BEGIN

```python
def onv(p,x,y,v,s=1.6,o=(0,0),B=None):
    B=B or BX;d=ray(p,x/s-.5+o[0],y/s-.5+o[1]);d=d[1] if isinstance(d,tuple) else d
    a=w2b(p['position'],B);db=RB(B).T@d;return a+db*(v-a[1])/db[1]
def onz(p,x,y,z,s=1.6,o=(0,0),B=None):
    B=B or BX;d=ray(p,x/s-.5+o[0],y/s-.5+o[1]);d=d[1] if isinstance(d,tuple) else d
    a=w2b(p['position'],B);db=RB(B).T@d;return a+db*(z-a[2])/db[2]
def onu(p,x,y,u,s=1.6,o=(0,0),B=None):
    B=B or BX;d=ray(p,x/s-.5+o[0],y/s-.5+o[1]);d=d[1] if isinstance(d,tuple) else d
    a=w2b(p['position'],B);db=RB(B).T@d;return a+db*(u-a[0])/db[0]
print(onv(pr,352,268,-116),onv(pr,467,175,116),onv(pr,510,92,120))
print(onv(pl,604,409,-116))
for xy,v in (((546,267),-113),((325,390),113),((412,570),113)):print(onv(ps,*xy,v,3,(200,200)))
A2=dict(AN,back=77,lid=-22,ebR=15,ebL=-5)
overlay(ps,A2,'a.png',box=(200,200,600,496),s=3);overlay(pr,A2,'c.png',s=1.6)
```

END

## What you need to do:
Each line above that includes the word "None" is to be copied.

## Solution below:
def onv(p,x,y,v,s=1.6,o=(0,0),B=None):
def onz(p,x,y,z,s=1.6,o=(0,0),B=None):
def onu(p,x,y,u,s=1.6,o=(0,0),B=None):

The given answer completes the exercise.